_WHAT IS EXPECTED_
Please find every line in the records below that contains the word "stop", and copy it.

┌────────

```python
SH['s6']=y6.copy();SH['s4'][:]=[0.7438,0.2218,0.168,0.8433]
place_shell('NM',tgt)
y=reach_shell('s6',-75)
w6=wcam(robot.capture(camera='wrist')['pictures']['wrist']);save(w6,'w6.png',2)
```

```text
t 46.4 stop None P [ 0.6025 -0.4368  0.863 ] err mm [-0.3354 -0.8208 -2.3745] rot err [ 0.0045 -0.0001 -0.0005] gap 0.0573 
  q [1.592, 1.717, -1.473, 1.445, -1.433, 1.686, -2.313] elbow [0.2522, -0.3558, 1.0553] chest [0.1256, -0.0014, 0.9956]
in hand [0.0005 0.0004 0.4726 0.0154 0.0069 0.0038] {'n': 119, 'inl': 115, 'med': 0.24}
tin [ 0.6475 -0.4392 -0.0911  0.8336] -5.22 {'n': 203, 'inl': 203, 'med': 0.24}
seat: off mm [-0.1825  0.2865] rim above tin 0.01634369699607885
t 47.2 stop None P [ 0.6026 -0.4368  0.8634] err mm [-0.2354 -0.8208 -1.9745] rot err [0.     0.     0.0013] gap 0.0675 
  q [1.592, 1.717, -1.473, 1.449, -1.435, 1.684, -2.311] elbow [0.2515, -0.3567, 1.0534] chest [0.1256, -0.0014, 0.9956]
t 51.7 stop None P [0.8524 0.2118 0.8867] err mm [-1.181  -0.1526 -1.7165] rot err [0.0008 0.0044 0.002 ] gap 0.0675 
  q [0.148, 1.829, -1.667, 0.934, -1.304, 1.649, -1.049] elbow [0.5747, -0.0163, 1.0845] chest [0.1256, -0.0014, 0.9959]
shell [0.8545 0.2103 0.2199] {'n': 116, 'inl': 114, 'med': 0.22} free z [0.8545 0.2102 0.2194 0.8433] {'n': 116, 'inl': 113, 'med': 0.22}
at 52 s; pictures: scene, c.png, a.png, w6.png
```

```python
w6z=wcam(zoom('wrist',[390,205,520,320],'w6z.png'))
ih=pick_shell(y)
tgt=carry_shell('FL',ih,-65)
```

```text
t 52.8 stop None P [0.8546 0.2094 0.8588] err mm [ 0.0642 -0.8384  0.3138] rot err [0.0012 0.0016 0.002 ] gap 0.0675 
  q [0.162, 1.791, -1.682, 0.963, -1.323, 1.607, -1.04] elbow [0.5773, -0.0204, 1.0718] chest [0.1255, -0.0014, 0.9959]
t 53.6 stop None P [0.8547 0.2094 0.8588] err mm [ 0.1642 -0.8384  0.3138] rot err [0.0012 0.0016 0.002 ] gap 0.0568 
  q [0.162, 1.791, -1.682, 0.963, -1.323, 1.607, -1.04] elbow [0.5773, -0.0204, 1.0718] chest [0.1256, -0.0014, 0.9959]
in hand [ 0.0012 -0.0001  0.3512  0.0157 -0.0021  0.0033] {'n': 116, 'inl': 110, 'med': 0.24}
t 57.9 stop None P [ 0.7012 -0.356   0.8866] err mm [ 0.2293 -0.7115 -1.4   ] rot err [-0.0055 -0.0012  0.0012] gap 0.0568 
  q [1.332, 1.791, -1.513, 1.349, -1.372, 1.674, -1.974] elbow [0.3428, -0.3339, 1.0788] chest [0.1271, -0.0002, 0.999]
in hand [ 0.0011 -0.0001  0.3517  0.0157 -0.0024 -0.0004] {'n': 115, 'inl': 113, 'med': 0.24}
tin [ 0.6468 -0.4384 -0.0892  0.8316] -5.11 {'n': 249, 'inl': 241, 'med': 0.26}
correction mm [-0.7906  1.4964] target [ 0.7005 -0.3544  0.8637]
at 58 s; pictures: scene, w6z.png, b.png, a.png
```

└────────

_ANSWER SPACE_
t 46.4 stop None P [ 0.6025 -0.4368  0.863 ] err mm [-0.3354 -0.8208 -2.3745] rot err [ 0.0045 -0.0001 -0.0005] gap 0.0573 
t 47.2 stop None P [ 0.6026 -0.4368  0.8634] err mm [-0.2354 -0.8208 -1.9745] rot err [0.     0.     0.0013] gap 0.0675 
t 51.7 stop None P [0.8524 0.2118 0.8867] err mm [-1.181  -0.1526 -1.7165] rot err [0.0008 0.0044 0.002 ] gap 0.0675 
t 52.8 stop None P [0.8546 0.2094 0.8588] err mm [ 0.0642 -0.8384  0.3138] rot err [0.0012 0.0016 0.002 ] gap 0.0675 
t 53.6 stop None P [0.8547 0.2094 0.8588] err mm [ 0.1642 -0.8384  0.3138] rot err [0.0012 0.0016 0.002 ] gap 0.0568 
t 57.9 stop None P [ 0.7012 -0.356   0.8866] err mm [ 0.2293 -0.7115 -1.4   ] rot err [-0.0055 -0.0012  0.0012] gap 0.0568 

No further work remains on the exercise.